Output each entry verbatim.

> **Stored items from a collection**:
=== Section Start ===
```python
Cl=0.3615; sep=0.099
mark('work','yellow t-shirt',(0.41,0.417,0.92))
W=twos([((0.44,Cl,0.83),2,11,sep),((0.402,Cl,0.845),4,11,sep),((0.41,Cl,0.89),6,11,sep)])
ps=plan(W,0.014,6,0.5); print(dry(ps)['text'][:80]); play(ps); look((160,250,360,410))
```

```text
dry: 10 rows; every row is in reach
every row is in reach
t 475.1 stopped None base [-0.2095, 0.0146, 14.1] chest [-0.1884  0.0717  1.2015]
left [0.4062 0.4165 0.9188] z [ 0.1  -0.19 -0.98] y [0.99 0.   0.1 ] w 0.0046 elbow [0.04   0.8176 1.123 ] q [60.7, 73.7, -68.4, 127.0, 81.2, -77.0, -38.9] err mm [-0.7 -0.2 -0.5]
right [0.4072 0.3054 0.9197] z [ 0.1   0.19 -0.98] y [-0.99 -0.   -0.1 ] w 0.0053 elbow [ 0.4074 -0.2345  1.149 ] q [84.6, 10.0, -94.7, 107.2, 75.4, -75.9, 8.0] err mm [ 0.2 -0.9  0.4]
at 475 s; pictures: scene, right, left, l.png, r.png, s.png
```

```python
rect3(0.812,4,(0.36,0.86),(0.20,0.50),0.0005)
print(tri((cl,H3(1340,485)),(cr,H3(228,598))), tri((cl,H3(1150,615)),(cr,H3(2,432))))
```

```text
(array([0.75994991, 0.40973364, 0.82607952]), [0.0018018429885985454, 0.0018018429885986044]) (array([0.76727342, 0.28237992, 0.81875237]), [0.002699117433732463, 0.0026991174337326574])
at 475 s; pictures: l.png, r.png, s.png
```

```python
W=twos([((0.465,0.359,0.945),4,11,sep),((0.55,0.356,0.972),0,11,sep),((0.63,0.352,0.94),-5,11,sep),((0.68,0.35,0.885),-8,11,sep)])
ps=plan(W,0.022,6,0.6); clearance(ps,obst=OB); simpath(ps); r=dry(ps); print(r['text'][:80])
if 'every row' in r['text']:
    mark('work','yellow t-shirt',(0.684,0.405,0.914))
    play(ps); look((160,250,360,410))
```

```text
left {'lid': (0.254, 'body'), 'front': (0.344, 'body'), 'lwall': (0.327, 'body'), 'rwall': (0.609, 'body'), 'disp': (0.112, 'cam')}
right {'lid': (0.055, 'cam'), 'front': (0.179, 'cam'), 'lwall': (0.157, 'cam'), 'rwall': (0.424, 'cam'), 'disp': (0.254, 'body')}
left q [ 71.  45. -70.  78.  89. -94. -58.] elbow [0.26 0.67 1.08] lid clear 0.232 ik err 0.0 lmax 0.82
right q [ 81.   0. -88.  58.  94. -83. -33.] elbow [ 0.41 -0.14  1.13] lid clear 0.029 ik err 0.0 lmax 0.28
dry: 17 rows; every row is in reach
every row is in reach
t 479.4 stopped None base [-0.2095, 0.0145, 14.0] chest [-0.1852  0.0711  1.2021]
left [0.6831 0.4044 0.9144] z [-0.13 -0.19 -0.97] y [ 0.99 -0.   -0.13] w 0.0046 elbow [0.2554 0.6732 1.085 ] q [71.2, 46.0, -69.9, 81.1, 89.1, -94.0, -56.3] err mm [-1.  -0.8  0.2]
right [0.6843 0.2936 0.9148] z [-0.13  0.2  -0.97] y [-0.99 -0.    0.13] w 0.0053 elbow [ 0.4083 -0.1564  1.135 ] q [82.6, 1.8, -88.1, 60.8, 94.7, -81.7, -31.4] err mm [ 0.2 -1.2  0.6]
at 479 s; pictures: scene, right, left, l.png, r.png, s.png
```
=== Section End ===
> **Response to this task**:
```python
Cl=0.3615; sep=0.099
mark('work','yellow t-shirt',(0.41,0.417,0.92))
W=twos([((0.44,Cl,0.83),2,11,sep),((0.402,Cl,0.845),4,11,sep),((0.41,Cl,0.89),6,11,sep)])
ps=plan(W,0.014,6,0.5); print(dry(ps)['text'][:80]); play(ps); look((160,250,360,410))
```

```text
dry: 10 rows; every row is in reach
every row is in reach
t 475.1 stopped None base [-0.2095, 0.0146, 14.1] chest [-0.1884  0.0717  1.2015]
left [0.4062 0.4165 0.9188] z [ 0.1  -0.19 -0.98] y [0.99 0.   0.1 ] w 0.0046 elbow [0.04   0.8176 1.123 ] q [60.7, 73.7, -68.4, 127.0, 81.2, -77.0, -38.9] err mm [-0.7 -0.2 -0.5]
right [0.4072 0.3054 0.9197] z [ 0.1   0.19 -0.98] y [-0.99 -0.   -0.1 ] w 0.0053 elbow [ 0.4074 -0.2345  1.149 ] q [84.6, 10.0, -94.7, 107.2, 75.4, -75.9, 8.0] err mm [ 0.2 -0.9  0.4]
at 475 s; pictures: scene, right, left, l.png, r.png, s.png
```

```python
rect3(0.812,4,(0.36,0.86),(0.20,0.50),0.0005)
print(tri((cl,H3(1340,485)),(cr,H3(228,598))), tri((cl,H3(1150,615)),(cr,H3(2,432))))
```

```text
(array([0.75994991, 0.40973364, 0.82607952]), [0.0018018429885985454, 0.0018018429885986044]) (array([0.76727342, 0.28237992, 0.81875237]), [0.002699117433732463, 0.0026991174337326574])
at 475 s; pictures: l.png, r.png, s.png
```

```python
W=twos([((0.465,0.359,0.945),4,11,sep),((0.55,0.356,0.972),0,11,sep),((0.63,0.352,0.94),-5,11,sep),((0.68,0.35,0.885),-8,11,sep)])
ps=plan(W,0.022,6,0.6); clearance(ps,obst=OB); simpath(ps); r=dry(ps); print(r['text'][:80])
if 'every row' in r['text']:
    mark('work','yellow t-shirt',(0.684,0.405,0.914))
    play(ps); look((160,250,360,410))
```

```text
left {'lid': (0.254, 'body'), 'front': (0.344, 'body'), 'lwall': (0.327, 'body'), 'rwall': (0.609, 'body'), 'disp': (0.112, 'cam')}
right {'lid': (0.055, 'cam'), 'front': (0.179, 'cam'), 'lwall': (0.157, 'cam'), 'rwall': (0.424, 'cam'), 'disp': (0.254, 'body')}
left q [ 71.  45. -70.  78.  89. -94. -58.] elbow [0.26 0.67 1.08] lid clear 0.232 ik err 0.0 lmax 0.82
right q [ 81.   0. -88.  58.  94. -83. -33.] elbow [ 0.41 -0.14  1.13] lid clear 0.029 ik err 0.0 lmax 0.28
dry: 17 rows; every row is in reach
every row is in reach
t 479.4 stopped None base [-0.2095, 0.0145, 14.0] chest [-0.1852  0.0711  1.2021]
left [0.6831 0.4044 0.9144] z [-0.13 -0.19 -0.97] y [ 0.99 -0.   -0.13] w 0.0046 elbow [0.2554 0.6732 1.085 ] q [71.2, 46.0, -69.9, 81.1, 89.1, -94.0, -56.3] err mm [-1.  -0.8  0.2]
right [0.6843 0.2936 0.9148] z [-0.13  0.2  -0.97] y [-0.99 -0.    0.13] w 0.0053 elbow [ 0.4083 -0.1564  1.135 ] q [82.6, 1.8, -88.1, 60.8, 94.7, -81.7, -31.4] err mm [ 0.2 -1.2  0.6]
at 479 s; pictures: scene, right, left, l.png, r.png, s.png
```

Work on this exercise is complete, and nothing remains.